Dans la constitution révisée le 15 novembre 2025, il a été institué une trêve politique, une notion qui fait couler beaucoup d’encres et de salives. Et pourtant cette option se justifie par la nécessité de favoriser l’action politique au service du développement du pays.
La notion de trêve politique est à tout point de vue, l’exclusivité de la nouvelle constitution béninoise en attente de promulgation. Raison politique elle suscite à tort ou à raison, une flopée de commentaires et d’appréhension au sein de l’opinion. Une posture certes compréhensible quoique certaines perceptions méritent clarification. En effet, la trêve politique est perçue à tort comme un mécanisme visant à verrouiller le jeu politique ou empêcher les acteurs de s’exprimer. Il n’en est rien puisqu’elle n’empêche pas les partis politiques d’exister. Ils ont toujours le droit d’animer la vie politique, de critiquer l’action de l’exécutif en toute objectivité, aucune œuvre humaine n’étant parfaite. La seule restriction qui qu’impose la notion de trêve politique est que les partis politiques, qu’ils partagent ou non la vision du gouvernement, ne soient plus dans la propagande permanente, mais plutôt dans une approche constructive. Autrement dit, le débat contradictoire a toujours droit de cité mais ne doit pas être une occasion de saboter ou de mettre à mal les efforts, entreprises ou réformes qui intègrent une dynamique d’intérêt général. Il va sans dire que le débat contradictoire prévaudra toujours, la critique constructive également et le moment venu, les offres politiques alternatives se feront comme dans toute démocratie moderne.

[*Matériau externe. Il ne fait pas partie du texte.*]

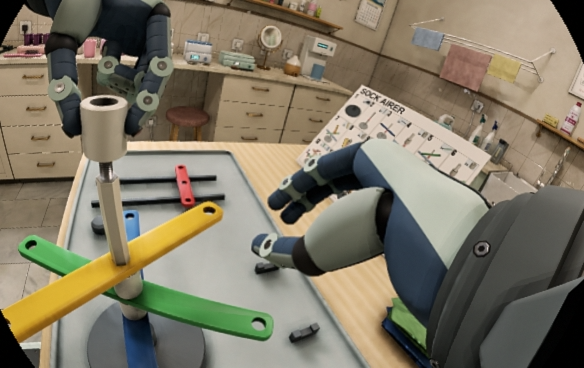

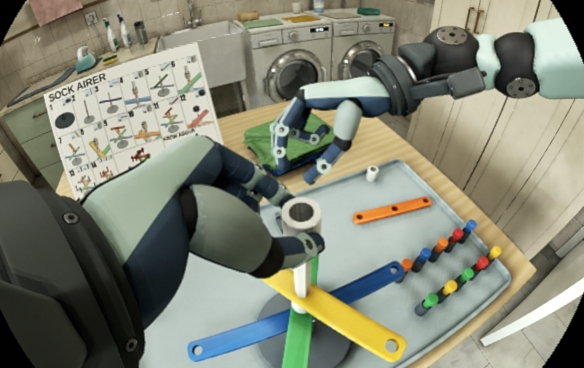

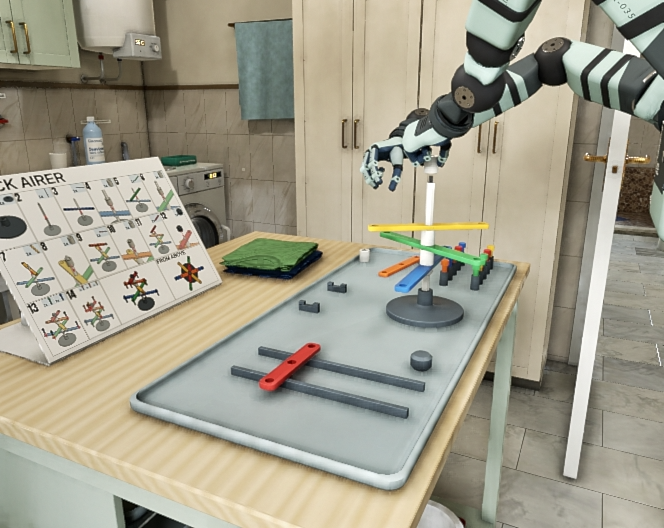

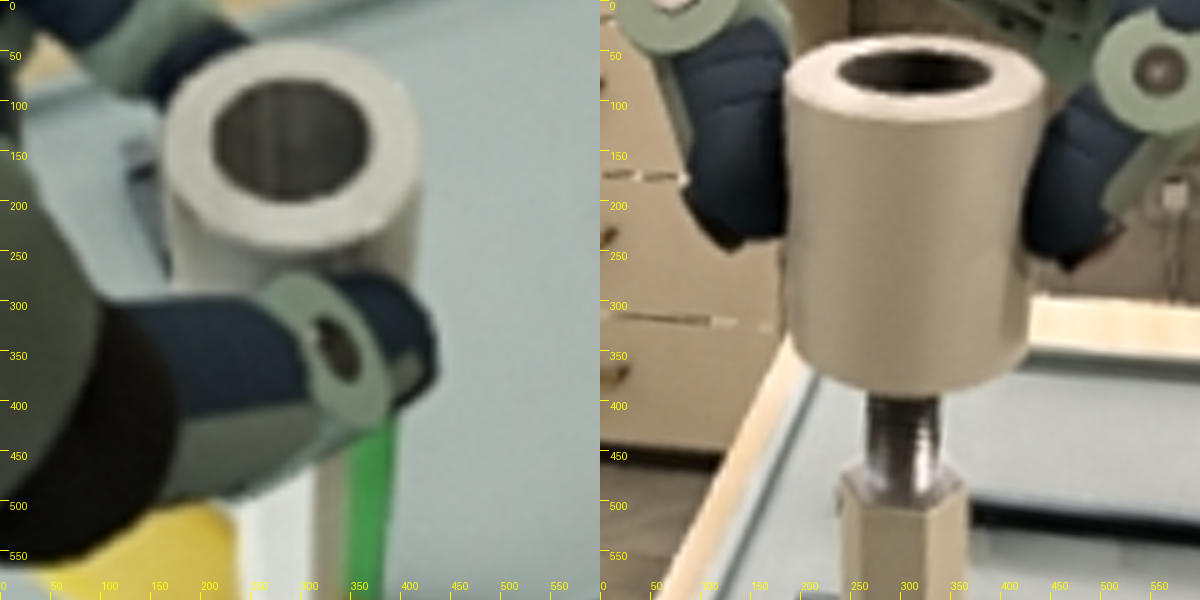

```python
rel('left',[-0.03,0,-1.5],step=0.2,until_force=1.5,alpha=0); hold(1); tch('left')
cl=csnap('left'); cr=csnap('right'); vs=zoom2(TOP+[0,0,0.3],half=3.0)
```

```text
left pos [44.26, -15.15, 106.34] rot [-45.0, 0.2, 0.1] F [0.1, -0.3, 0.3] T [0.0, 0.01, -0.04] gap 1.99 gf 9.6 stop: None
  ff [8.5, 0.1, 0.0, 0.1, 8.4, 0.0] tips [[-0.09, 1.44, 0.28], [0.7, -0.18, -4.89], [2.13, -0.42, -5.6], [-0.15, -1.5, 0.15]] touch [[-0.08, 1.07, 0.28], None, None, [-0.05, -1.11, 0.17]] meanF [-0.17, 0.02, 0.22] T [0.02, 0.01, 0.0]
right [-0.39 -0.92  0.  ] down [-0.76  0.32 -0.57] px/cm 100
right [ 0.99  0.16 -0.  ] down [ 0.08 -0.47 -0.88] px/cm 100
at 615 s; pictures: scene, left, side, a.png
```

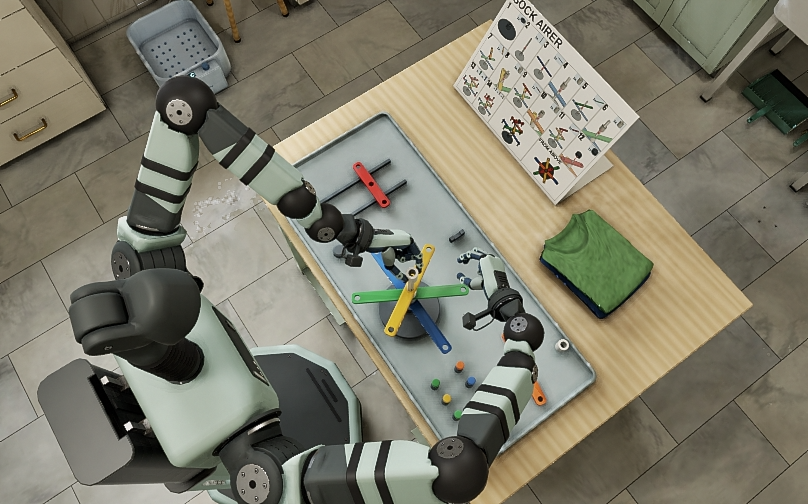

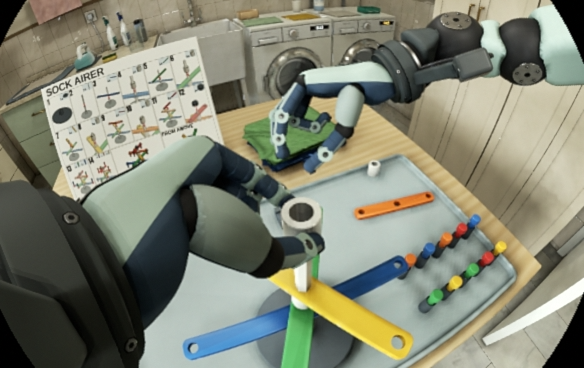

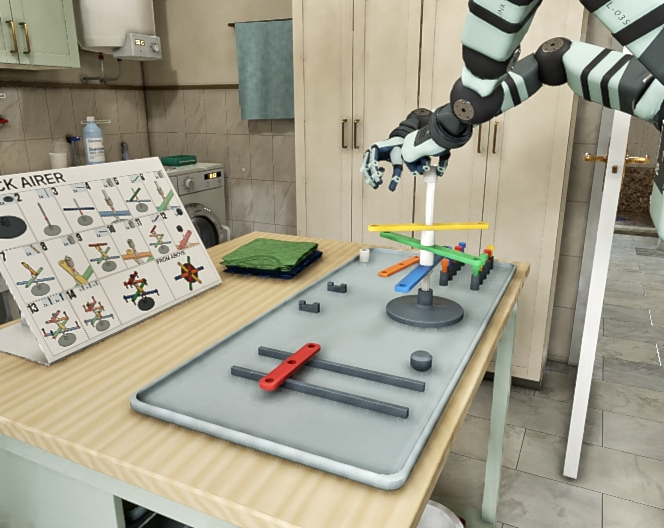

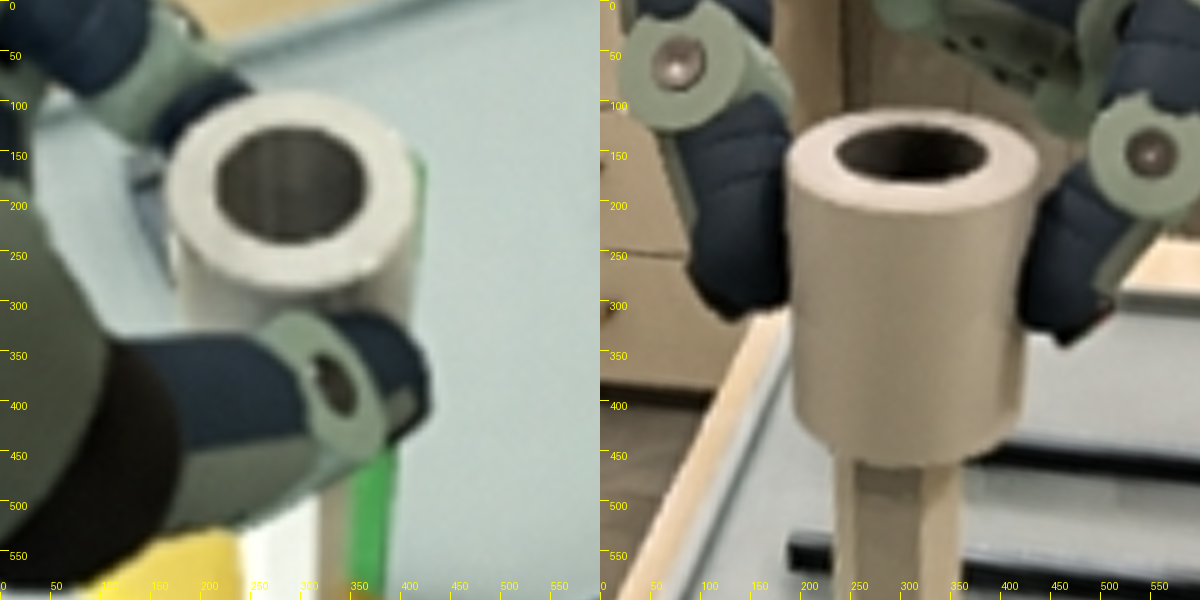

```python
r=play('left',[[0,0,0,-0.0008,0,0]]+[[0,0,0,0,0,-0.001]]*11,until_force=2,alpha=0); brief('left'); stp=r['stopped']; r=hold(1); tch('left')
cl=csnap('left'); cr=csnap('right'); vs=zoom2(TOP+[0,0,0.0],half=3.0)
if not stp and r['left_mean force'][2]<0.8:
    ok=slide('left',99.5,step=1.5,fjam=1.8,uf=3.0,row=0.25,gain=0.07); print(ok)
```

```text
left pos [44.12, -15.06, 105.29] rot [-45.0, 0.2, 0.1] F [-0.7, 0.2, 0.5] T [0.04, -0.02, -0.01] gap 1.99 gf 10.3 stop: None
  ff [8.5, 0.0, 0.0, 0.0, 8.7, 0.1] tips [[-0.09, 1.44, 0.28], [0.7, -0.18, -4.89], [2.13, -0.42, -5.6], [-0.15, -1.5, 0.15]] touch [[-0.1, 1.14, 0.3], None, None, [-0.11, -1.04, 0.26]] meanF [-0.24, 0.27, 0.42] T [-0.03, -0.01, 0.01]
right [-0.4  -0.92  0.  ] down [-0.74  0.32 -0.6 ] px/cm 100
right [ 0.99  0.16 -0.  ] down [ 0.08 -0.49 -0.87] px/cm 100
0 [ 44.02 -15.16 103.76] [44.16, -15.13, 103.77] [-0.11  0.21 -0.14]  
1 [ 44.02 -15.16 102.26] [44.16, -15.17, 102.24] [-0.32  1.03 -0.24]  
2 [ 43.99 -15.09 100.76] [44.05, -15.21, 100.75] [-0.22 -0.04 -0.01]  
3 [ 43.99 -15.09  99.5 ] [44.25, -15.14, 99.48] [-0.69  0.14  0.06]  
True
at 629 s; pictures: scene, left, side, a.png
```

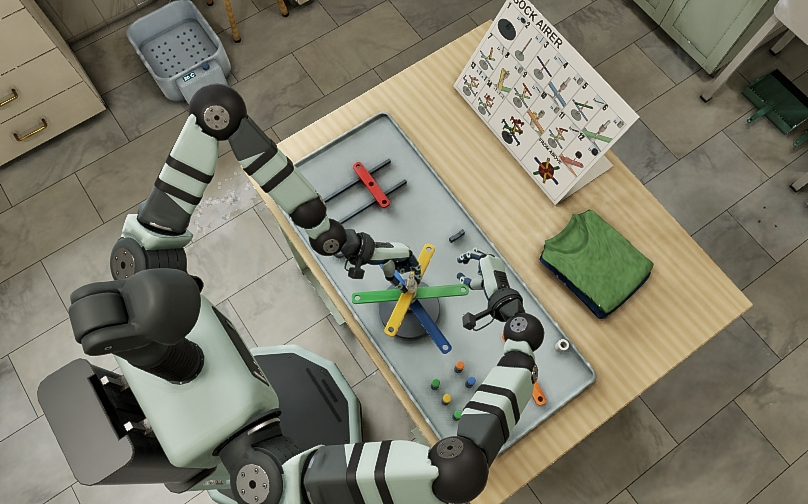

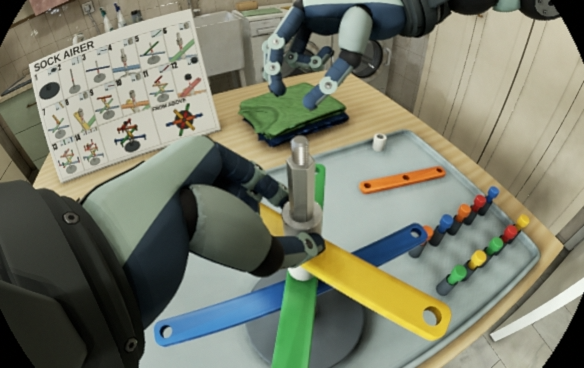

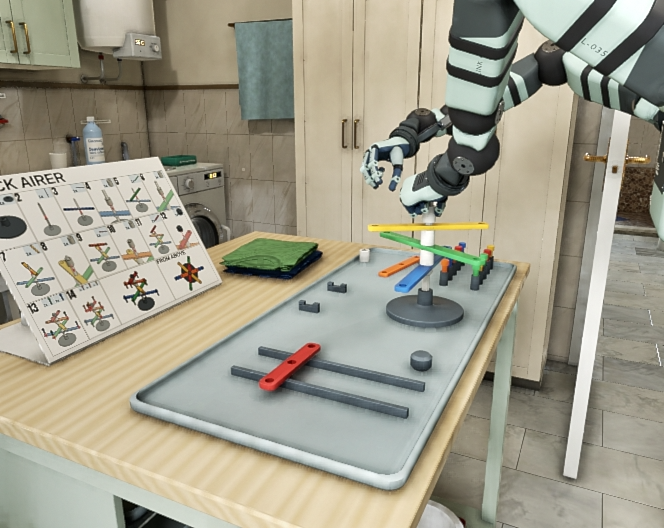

En clair, la trêve politique ne compromet nullement l’animation de la vie politique mais elle est une innovation pour favoriser l’action politique au service du développement du Bénin. Elle dénote de la logique selon laquelle tout citoyen qu’il soit au pouvoir ou dans l’opposition, doit être guidé par le souci du bien-être du pays et de ses enfants plutôt qu’autre intention malveillante de nature à compromettre l’intérêt général. Les critiques en somme, devraient avoir pour objectif de contribuer à améliorer l’action de celui qui conduit la vie de la nation. Pour le reste, la nouvelle constitution établit un temps clairement dédié à la compétition électorale où il est loisible aux différentes sensibilités politique, de faire des propositions et de proposer des offres alternatives aux populations qui en toute objectivité, apprécieront.
Pourquoi formaliser ?
La nécessité de constitutionnaliser la trêve politique s’infère du constat de façon générale et quasi-mécanique, le candidat perdant d’une élection présidentielle et ses soutiens, s’inscrit dans une opposition frontale face au vainqueur, au point d’empêcher la conduite sereine par ce dernier, de son projet de société. Cette attitude regrettable a éprouvé presque tous les régimes qui se sont succédé à la tête du Bénin depuis le renouveau démocratique. Une pratique au travers de laquelle l’opposant croit justifier, aux yeux de l’opinion, qu’il ferait mieux. Mais à son tour, une fois élu, se retrouve confronté à la même réalité. Il était impérieux de mettre fin à ce travers qui loin de favoriser une bonne expression de la démocratie, constitue un frein au développement. En formalisant la trêve, le législateur entend mettre fin à cette pratique qui loin de toute spéculation, était une tare de notre démocratie. Pour le reste, les lois électorales établissent clairement les périodes dédiées à la compétition électorale. On ne saurait construire un pays développé dans la rouerie politicienne permanente.